Keras scratched the back of his head. “Haven’t thought that far. I’m…not really used to teaching people my fighting style. Maybe spell striking? No, you’re probably not going to get a lot of use out of that yet. Blade splitting would probably be the next logical step. Or spell cutting. Or maybe aura extension?”
“Ooh, blade splitting. I like the sound of that.” Marissa grinned, turning toward me. “Well, Cadence? You want to try mixing this into a little sparrin’?”
I shifted into a defensive stance. “You bet. Let’s get started.”
We kept practicing, but Keras didn’t teach us any more of those interesting — if unusual — sounding techniques before it was time to get ready for our final exam.
We did, however, get considerably better at aura compression. And, in my case, I got in a more practice with recharging my shield sigil with mana threads, too.
I drowned myself with practice. It was easier to do that than to think about the possible implications of what my mother was really up to, or about the things my father had hidden from me.
We had a couple brief strategy meetings, but without the details of our mission assignment, we didn’t have much to go on.
Sera and Patrick gathered a little bit of information from other students — we weren’t strictly forbidden from discussing this test like we had been with the fake spire exams.
Unfortunately, no one knew much about it until some of the first students came back from their tests. And every group Sera talked to was given a completely different scenario.
One team was told to reinforce a fortress that was under siege. Another was given the assignment to attack that same fortress and steal a flag from it.
Another team was sent into a wilderness area and told to search for a magical item. That sounded similar to the test I’d taken with Marissa, but much larger in scale. And they’d been attacked by monsters repeatedly. Actual monsters, as far as they could tell.
That made me a little nervous. I stopped by Researcher to ask her for information — one of my new favorite “clever bordering on cheating” tactics — but apparently this test was so new that nothing had been filed on the assignments of specific groups. The teachers were making them up on a day-to-day basis.
We tried to glean what we could from the returning teams, but we didn’t learn much else. As such, we made our preparations as broad as possible.
I considered some options for enchantments I could work on in the last couple days, but I’d been spending most of my time on practicing spells and combat, rather than saving up money. I couldn’t afford many more raw materials, so I didn’t have a lot of options to work with.
I wanted to upgrade the standard shield sigils and bring them up to the same level of power as the phoenix ones, but they were standard school issue and we weren’t allowed to tamper with them.

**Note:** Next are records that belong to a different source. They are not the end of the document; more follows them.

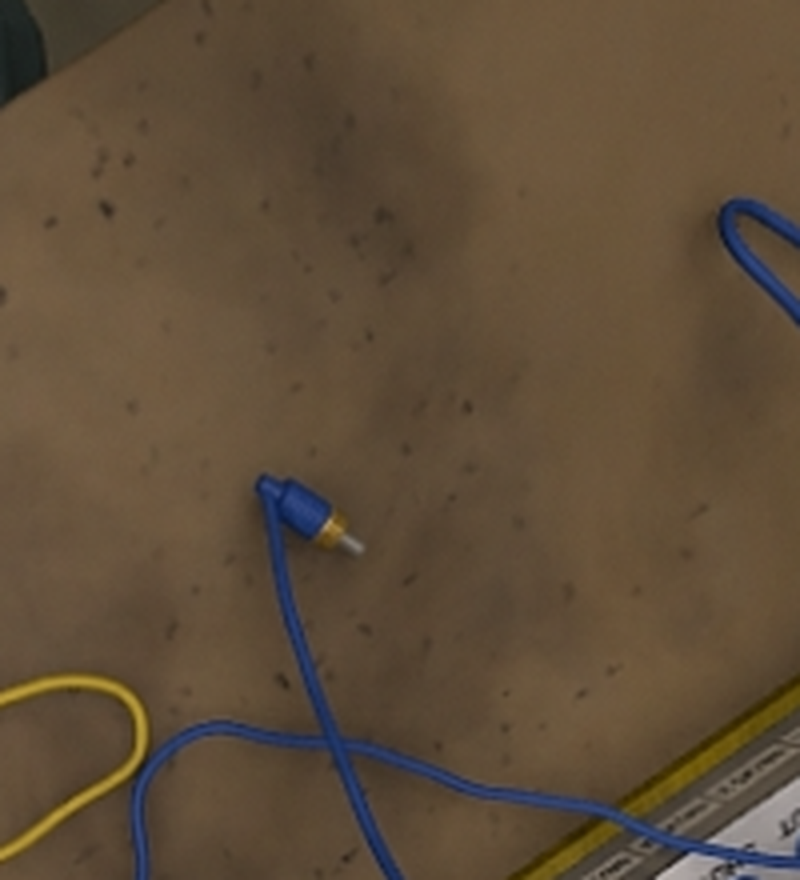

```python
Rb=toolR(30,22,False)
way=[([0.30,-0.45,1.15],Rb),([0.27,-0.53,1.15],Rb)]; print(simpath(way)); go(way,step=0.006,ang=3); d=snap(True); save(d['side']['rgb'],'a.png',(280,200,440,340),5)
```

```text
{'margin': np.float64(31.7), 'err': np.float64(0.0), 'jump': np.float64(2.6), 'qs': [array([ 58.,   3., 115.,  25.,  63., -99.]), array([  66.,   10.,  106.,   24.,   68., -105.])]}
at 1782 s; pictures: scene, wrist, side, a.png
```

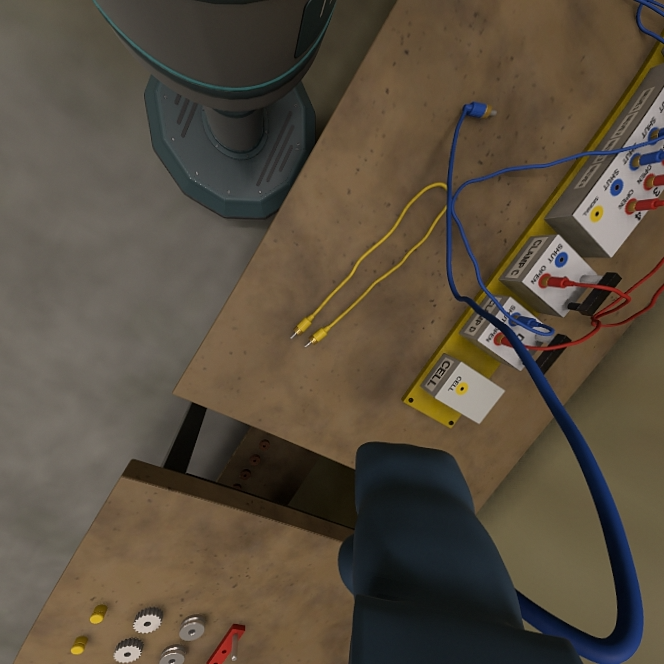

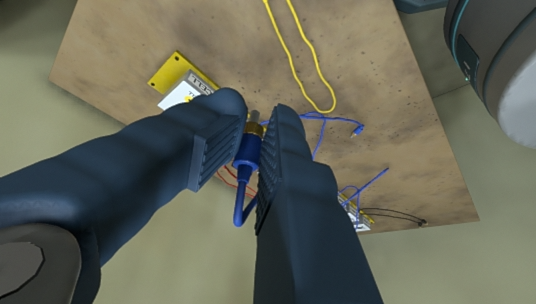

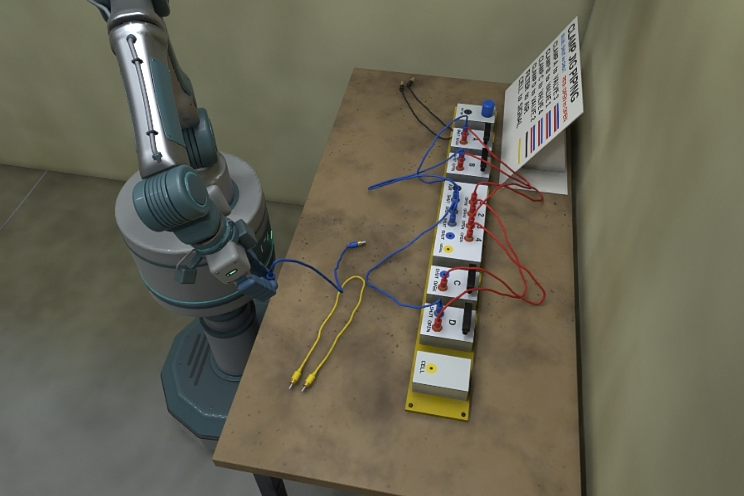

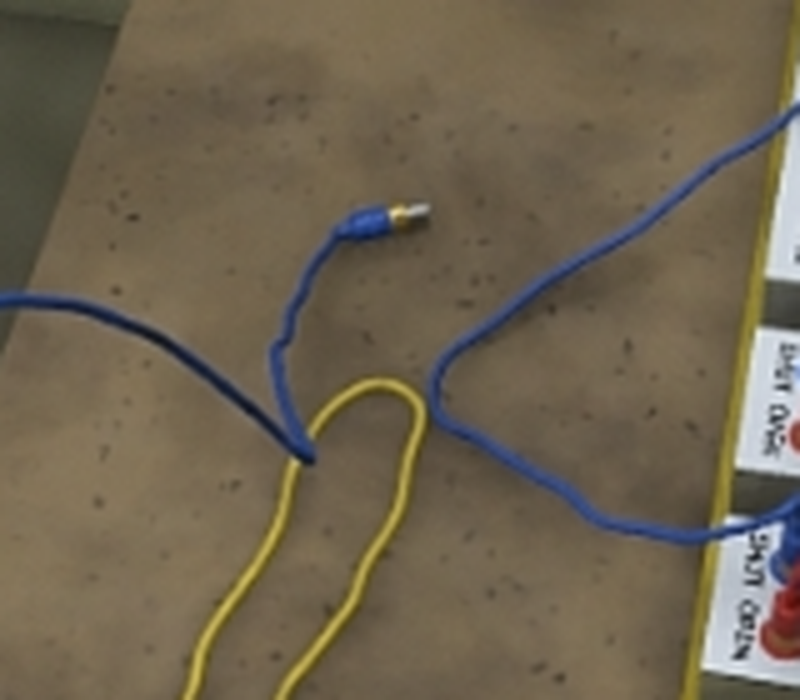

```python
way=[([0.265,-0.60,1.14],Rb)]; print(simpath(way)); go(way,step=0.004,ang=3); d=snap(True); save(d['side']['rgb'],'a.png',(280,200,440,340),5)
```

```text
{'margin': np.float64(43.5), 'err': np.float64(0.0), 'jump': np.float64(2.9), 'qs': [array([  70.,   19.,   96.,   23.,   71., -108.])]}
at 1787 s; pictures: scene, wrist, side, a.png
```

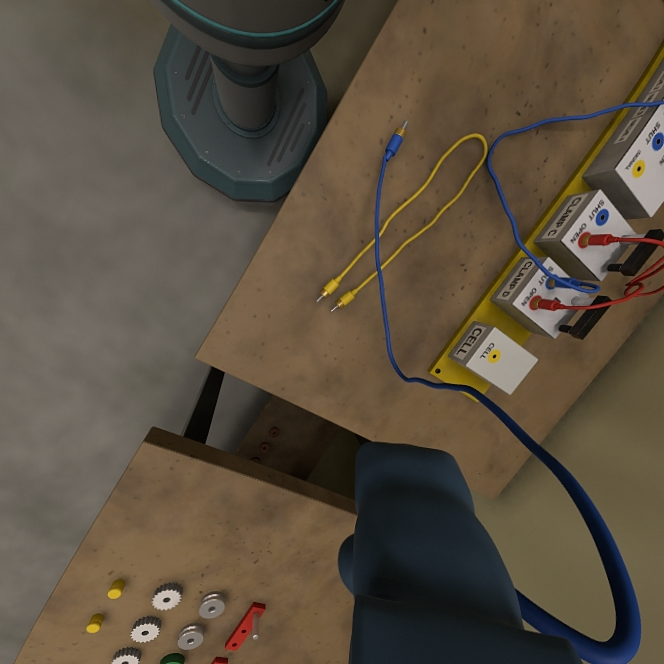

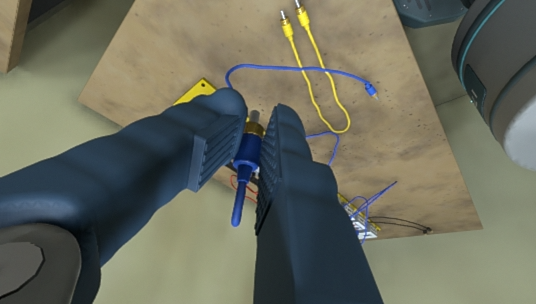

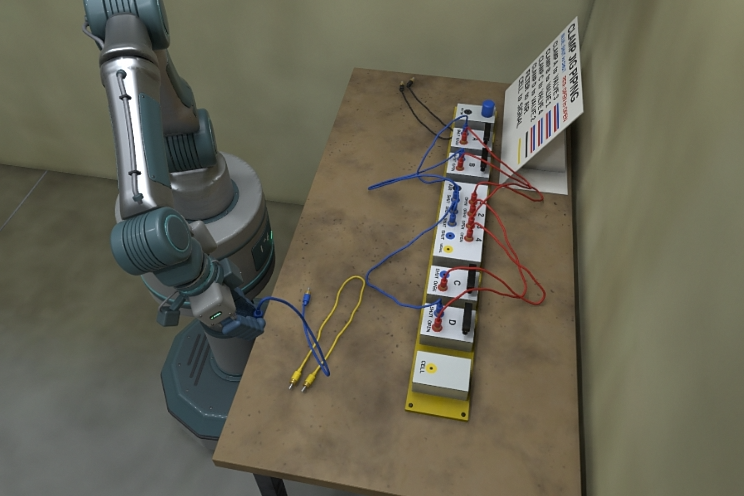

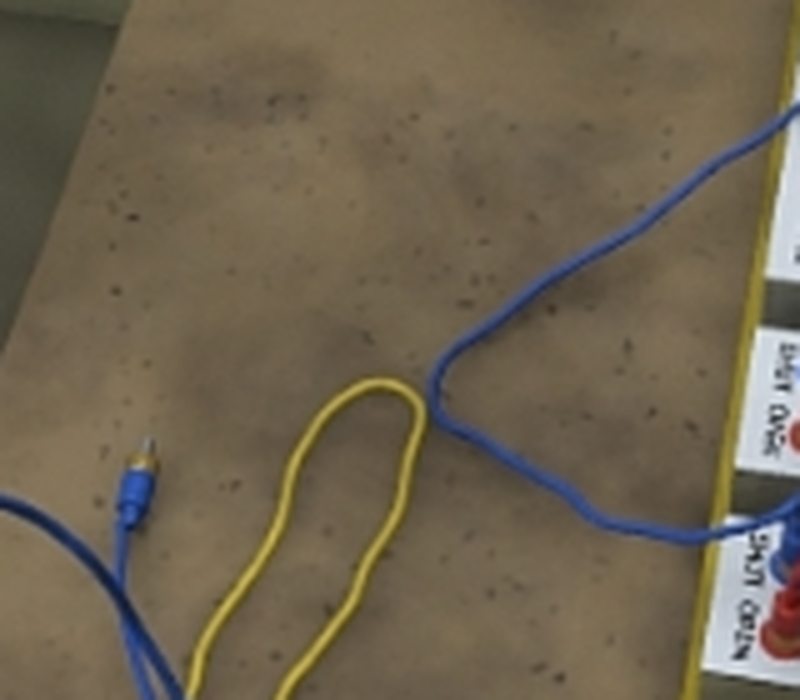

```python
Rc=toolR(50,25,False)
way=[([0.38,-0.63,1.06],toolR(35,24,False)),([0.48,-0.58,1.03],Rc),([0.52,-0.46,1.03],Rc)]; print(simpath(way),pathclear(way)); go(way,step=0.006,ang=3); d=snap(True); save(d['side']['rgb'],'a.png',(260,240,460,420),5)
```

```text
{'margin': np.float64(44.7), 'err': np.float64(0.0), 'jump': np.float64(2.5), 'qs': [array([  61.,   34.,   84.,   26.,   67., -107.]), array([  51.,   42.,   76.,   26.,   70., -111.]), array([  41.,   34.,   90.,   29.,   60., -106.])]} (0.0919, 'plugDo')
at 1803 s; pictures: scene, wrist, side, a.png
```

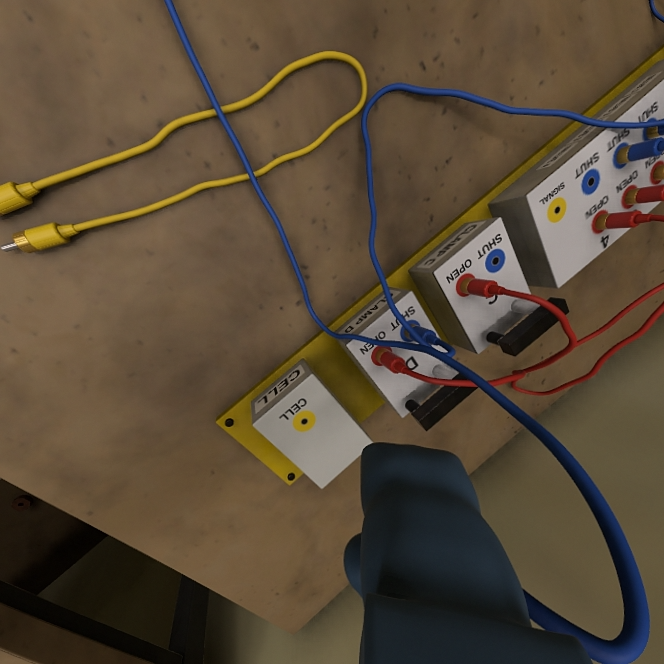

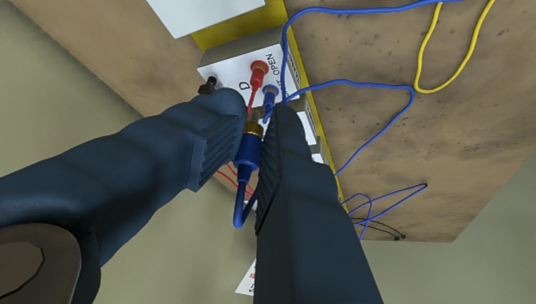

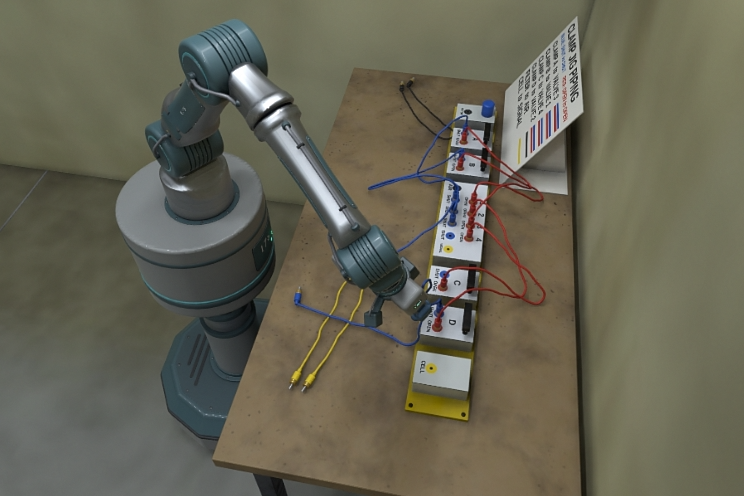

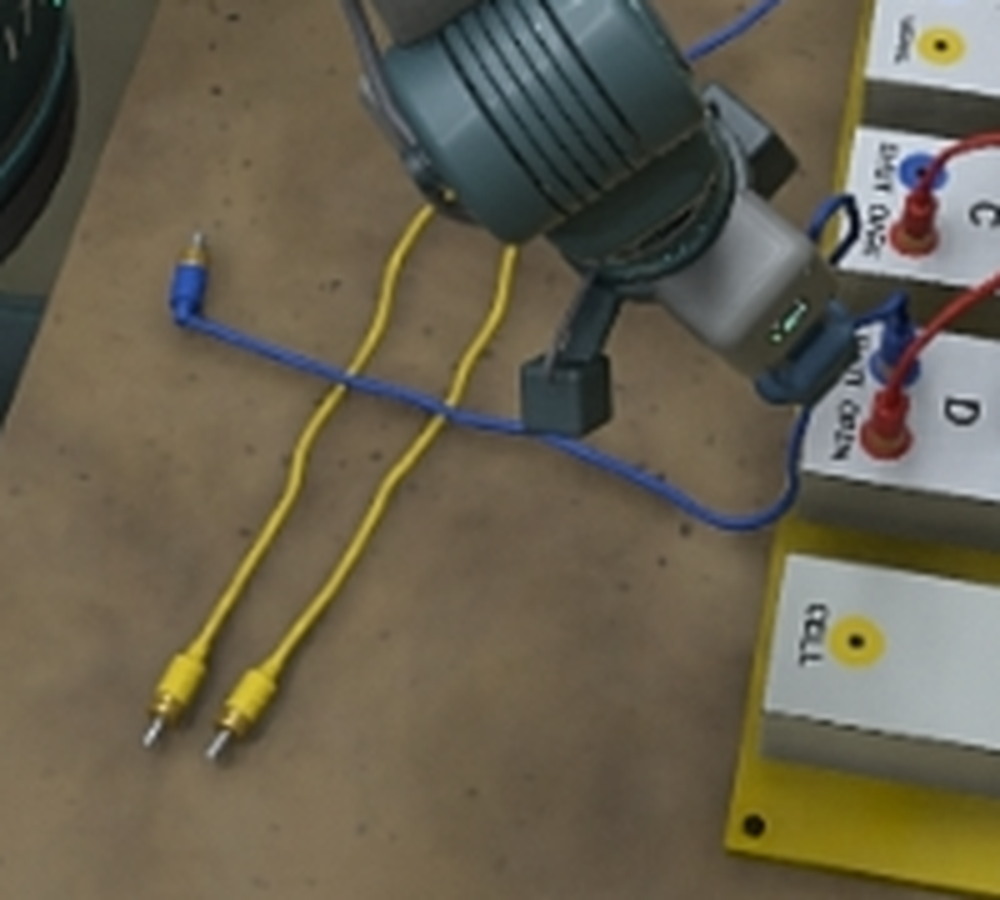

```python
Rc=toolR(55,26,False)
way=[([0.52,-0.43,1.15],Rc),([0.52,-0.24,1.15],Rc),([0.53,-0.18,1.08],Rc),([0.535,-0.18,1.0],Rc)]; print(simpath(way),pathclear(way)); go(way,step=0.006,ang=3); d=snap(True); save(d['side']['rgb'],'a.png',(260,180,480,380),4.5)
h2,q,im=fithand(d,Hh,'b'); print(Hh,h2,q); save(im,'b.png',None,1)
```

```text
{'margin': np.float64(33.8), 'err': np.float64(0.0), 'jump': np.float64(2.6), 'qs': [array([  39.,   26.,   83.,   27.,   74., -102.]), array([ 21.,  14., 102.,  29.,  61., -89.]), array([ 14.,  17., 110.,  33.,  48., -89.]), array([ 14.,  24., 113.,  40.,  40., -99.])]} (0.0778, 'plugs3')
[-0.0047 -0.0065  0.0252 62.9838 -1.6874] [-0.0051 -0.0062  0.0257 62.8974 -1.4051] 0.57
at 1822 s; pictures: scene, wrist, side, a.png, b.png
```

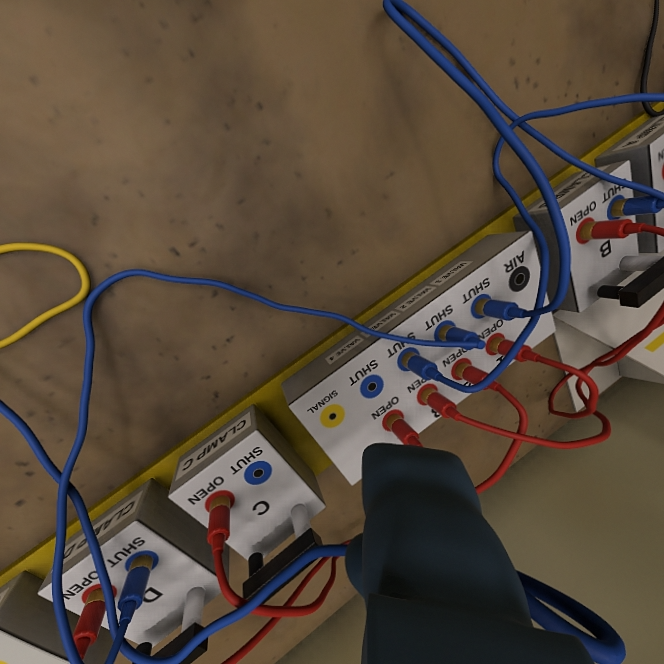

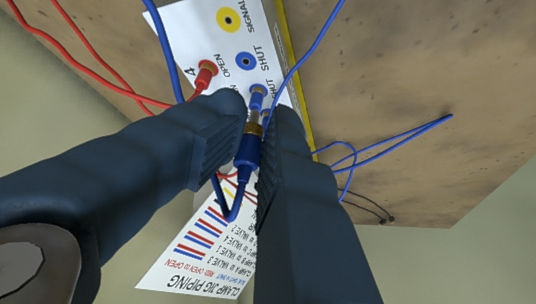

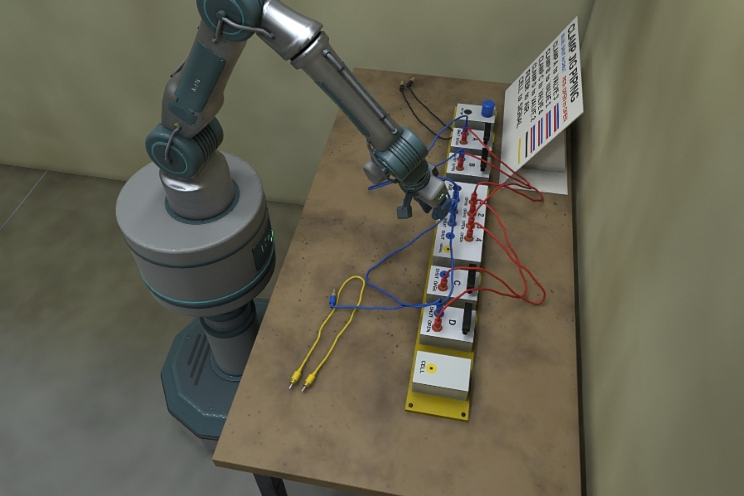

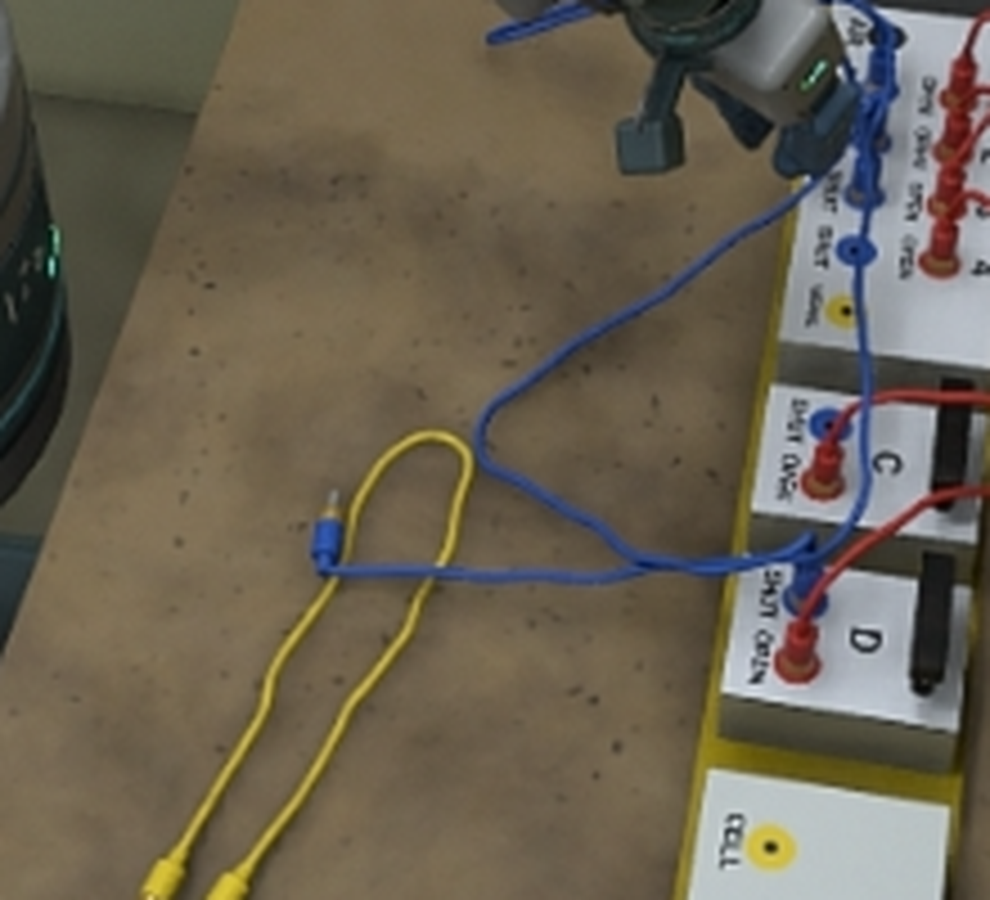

The phoenix sigils were already close to their mana capacity, so I couldn’t safely upgrade them much further, either.
Instead, I convinced Keras to help me out a bit.
I handed him a small stack of coins.
“You want pure silver?” He asked.
“Yep. It has the best enchanting capacity per volume of anything we have on-hand. Unless you can make valden?”
He shook his head. “I can change some of the properties of a material, but I’m not sure what that would do to the enchantment capacity on it. Might make it better, might make it worse. Probably not worth the risk.”
I nodded. “Just extract the silver from the coins, then.”
“That’s easy enough. You want the results in any particular shape?”
I handed him my phoenix sigil. “You can use that as a mold.”
The coins we were using weren’t pure silver, but they had enough silver content that he could easily separate it from the rest of the metal and reshape it into what I wanted.
After that, I actually went to the Divinatory and did what I was supposed to be doing from the beginning — I had them run tests on the metal to check the enchantment capacity. I didn’t want to take the risk that Keras’ manipulations had somehow altered the metal in a way that would make it unstable.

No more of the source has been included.